To get this back to the level of individuals, which this episode does so well by focusing on one woman and one child, I have to say that I think Scully's the more psychologically wounded member of the team on this series. She believes herself isolated, even surrounded by family, even at the side of a man who's expressed personal committment to her at the expense of his previous goals - I have not forgotten that when Cancer Man told Mulder he could have what he really wanted, Mulder asked for a cure for Scully's cancer. Yet Scully chooses to be alone. She pushes Mulder away for reasons I don't quite understand, she doesn't call him when she's trying to muddle through the issues facing her. I certainly see why she'd never ask her traditionalist brother Bill for anything, and why she feels she can't expect her mother to understand everything, but why doesn't she try to make friends? Why has she taken on Mulder's quest as her own?

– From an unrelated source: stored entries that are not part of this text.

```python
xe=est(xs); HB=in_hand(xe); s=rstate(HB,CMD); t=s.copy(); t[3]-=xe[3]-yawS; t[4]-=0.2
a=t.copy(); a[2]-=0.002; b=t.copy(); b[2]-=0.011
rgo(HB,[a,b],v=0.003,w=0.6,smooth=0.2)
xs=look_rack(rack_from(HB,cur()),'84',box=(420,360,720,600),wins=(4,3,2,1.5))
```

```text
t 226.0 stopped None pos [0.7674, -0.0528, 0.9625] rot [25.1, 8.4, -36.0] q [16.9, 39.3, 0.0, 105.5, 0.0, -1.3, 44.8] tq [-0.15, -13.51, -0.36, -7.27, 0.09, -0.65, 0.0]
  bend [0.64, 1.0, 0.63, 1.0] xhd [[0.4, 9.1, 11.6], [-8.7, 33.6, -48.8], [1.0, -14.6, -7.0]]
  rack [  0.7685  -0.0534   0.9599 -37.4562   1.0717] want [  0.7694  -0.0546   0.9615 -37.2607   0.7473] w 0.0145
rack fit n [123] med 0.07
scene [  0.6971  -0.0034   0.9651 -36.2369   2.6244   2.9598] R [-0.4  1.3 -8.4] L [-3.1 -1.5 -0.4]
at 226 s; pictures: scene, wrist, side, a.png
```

I'd like to believe it's purely that she's a philosopher seeking truths, but her sense of humor has increasingly gone by the wayside, and she seems depressed much of the time. The events of her recent life - abductions, assaults, the deaths of people close to her, some horrible betrayals - certainly explain much of her crisis of faith. But I wonder why she doesn't step away more often, as she did when she got that tattoo last year. I wish there had been more explicit commentary on the fact that Scully might want a child in response to social stimuli like her brother assuming she feels incomplete because she does not have a child, rather than the suggestions that of course she feels incomplete without one because all women do.

I'm no longer sure which questions she's seeking answers to - heck, I'm no longer certain which questions I'm seeking answers to on this series. I've lost track of more threads of the conspiracy than I can remember to count. Which I mean as a good thing. I want Scully to keep seeking and keep guessing at answers, but I'm upset at seeing her beaten down so often. I'd like some indication that people can triumph over the political and ethical questions that we face - or at least, like Frankenstein and "Emily" both suggest, that something as basic as love can make a difference.

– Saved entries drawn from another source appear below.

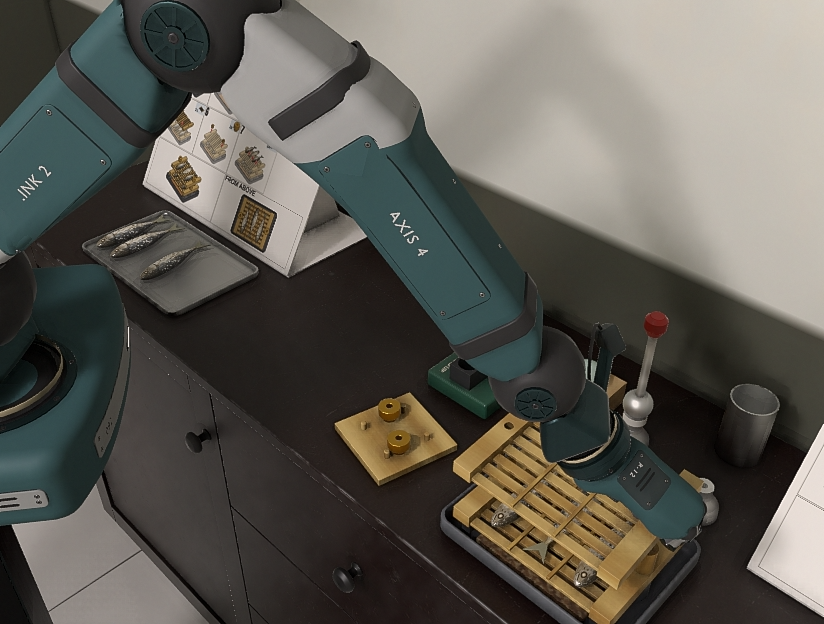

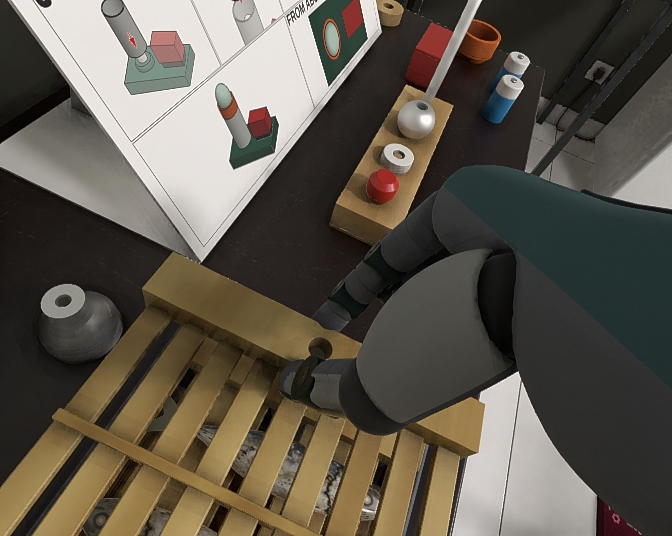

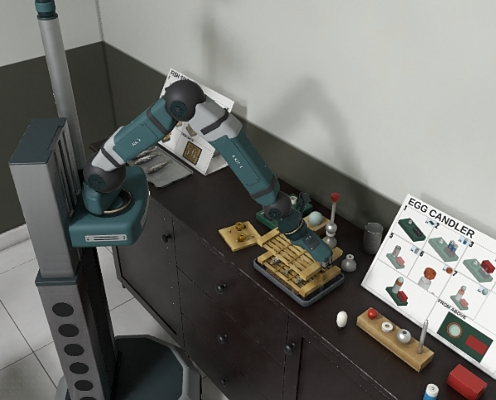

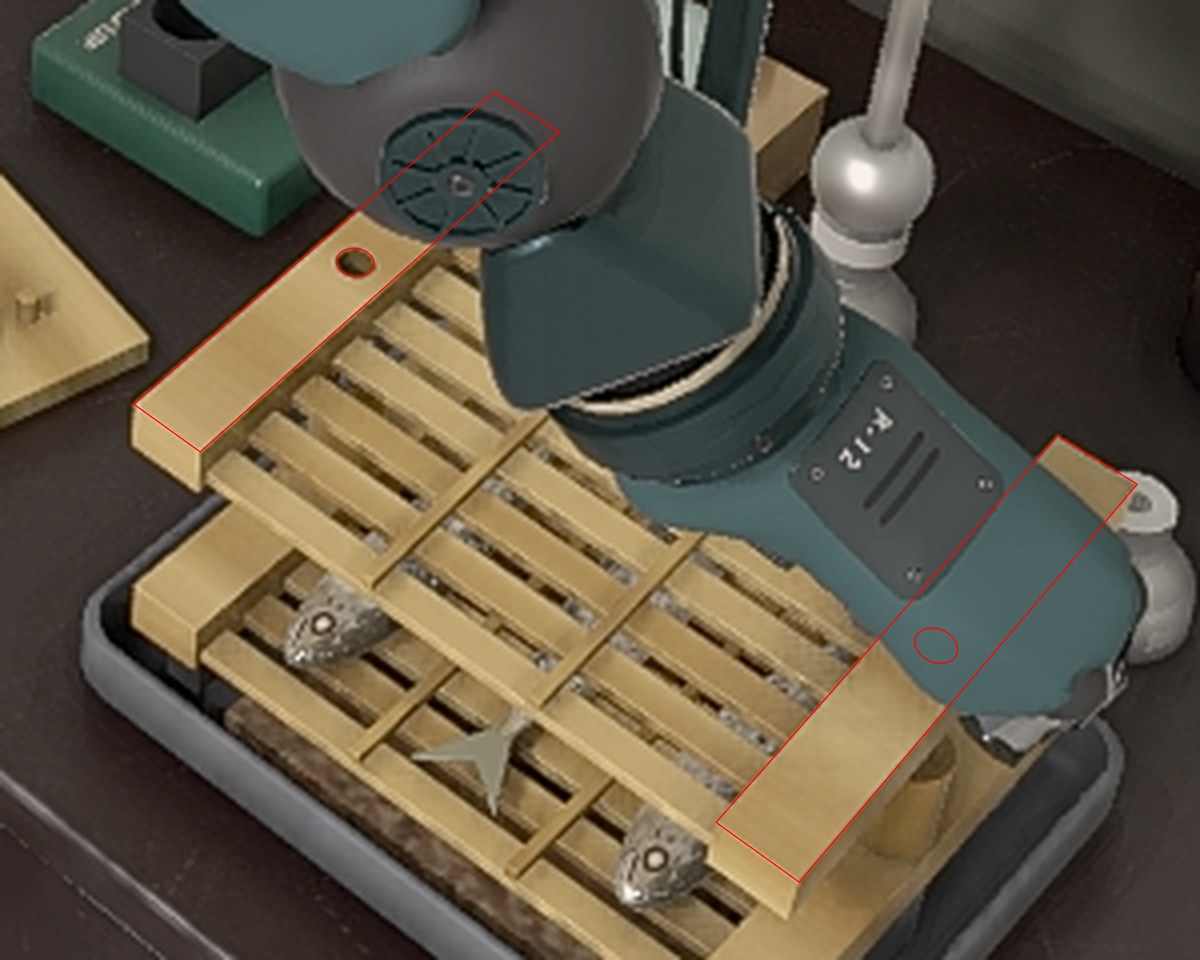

Emily's illness has parallels to the virus Mulder was infected with in "Colony" and "End Game" - the E.R. doctor is saved by having her body temperature lowered, and Emily's tumor grows in precisely the same place at the back of her skull as the shapeshifting aliens must be stabbed to be killed. It seems probable that she's a human-alien hybrid (if such things still exist on this show), and even more probable that she could have a clone - either in one of those jars Mulder found, or somewhere out in the world, still alive. I have a feeling this is not the last we'll ever see of Scully's little girl. I don't know how I feel about that - the likelihood that Scully could be yanked around by her maternal instincts is deeply upsetting, and I hope the writers don't start cheap manipulation like we've gotten with the kidnapped Samantha. This series disappoints me when it becomes a women-and-children-in-danger horror movie. I have a lot of confidence, though, in its ability always to be something more.

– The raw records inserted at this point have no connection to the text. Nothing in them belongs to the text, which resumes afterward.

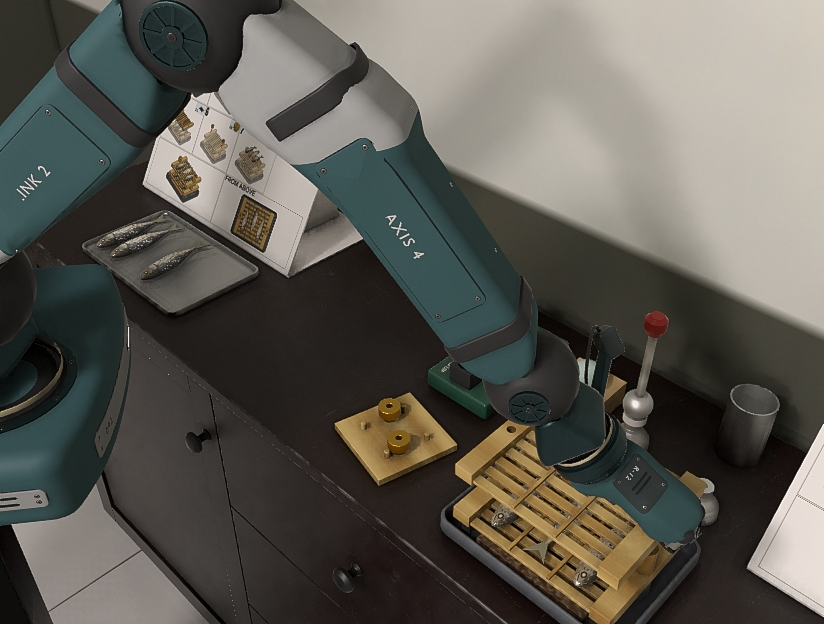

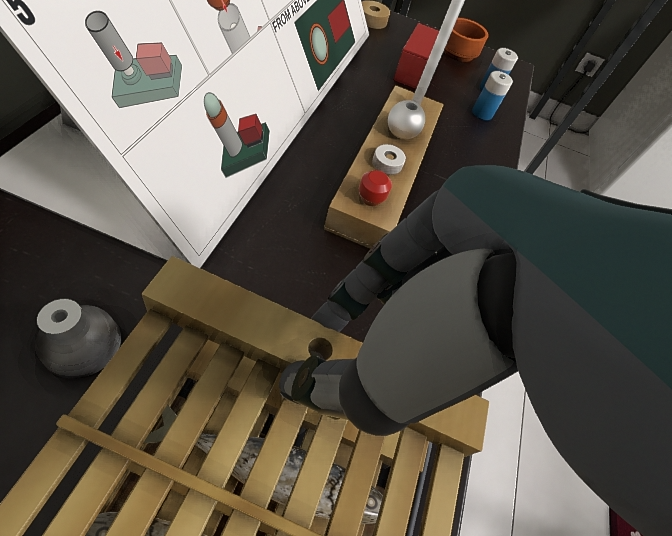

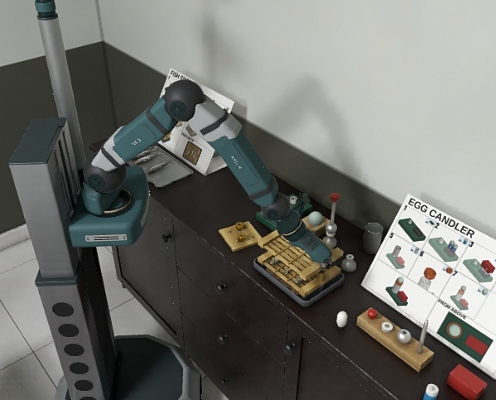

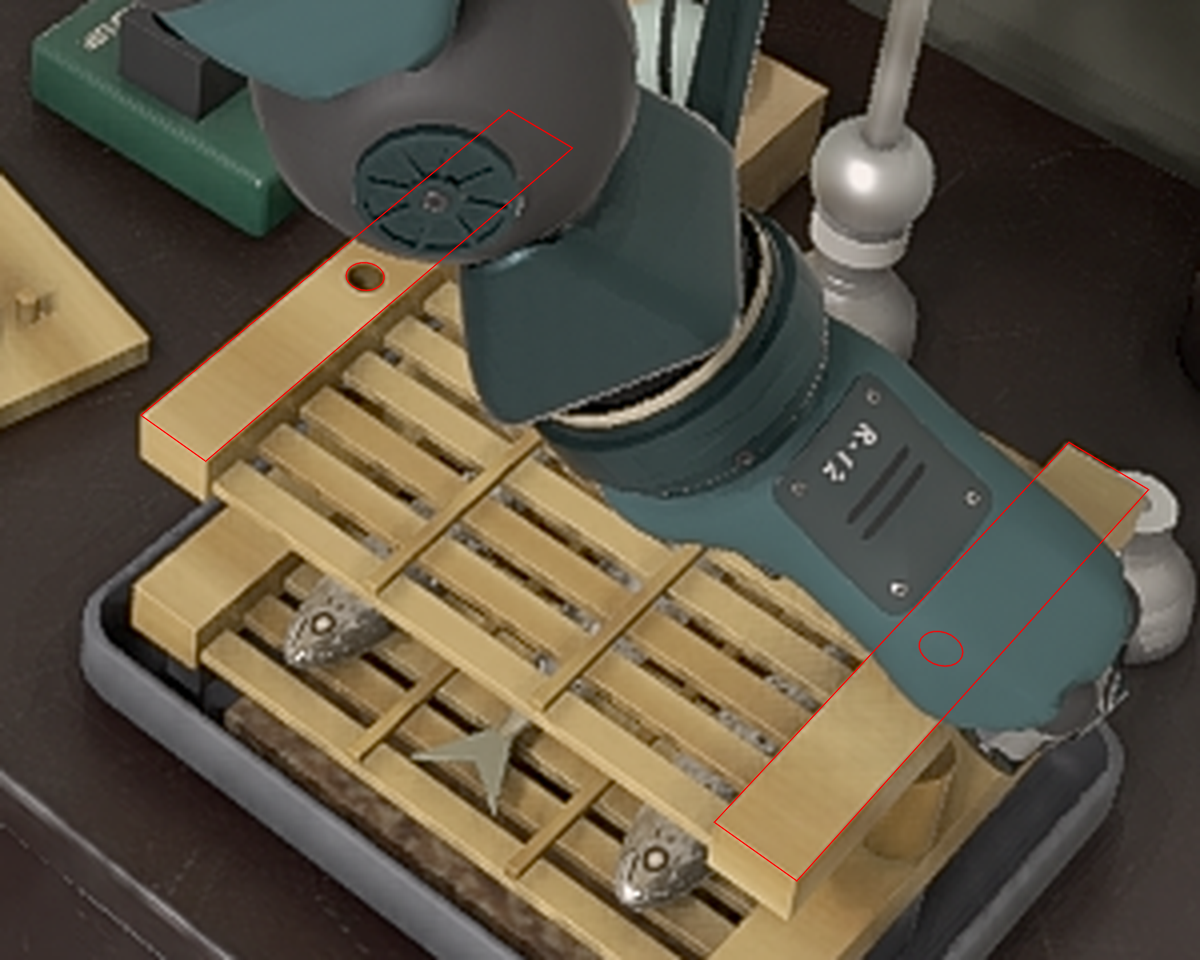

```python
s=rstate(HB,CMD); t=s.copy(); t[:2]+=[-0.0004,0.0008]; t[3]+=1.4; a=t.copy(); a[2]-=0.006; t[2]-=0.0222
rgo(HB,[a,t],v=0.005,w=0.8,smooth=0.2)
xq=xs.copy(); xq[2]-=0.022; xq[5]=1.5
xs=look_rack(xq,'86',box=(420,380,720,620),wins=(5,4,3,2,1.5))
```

I'm not a Christian, but the imagery of Scully walking in the dust made me think of that famous poem "Footprints," in which a man asks the Lord why he only sees one set of footprints in the sand during his hour of need, and the Lord replies that He was carrying the man. I would definitely throw up if this show started parroting popular fundamentalist literature, but I find myself wishing that Scully had some sort of faith to lean on. I don't believe that traditional religion is necessary for a fulfilling life any more than I believe that a child is necessary for a woman to feel complete, but in Scully's case, she certainly needs something. She wears the symbol of faith around her neck, but I don't think she believes that love walks with her, or even that the truth is out there. That can be as heartbreaking as losing a child.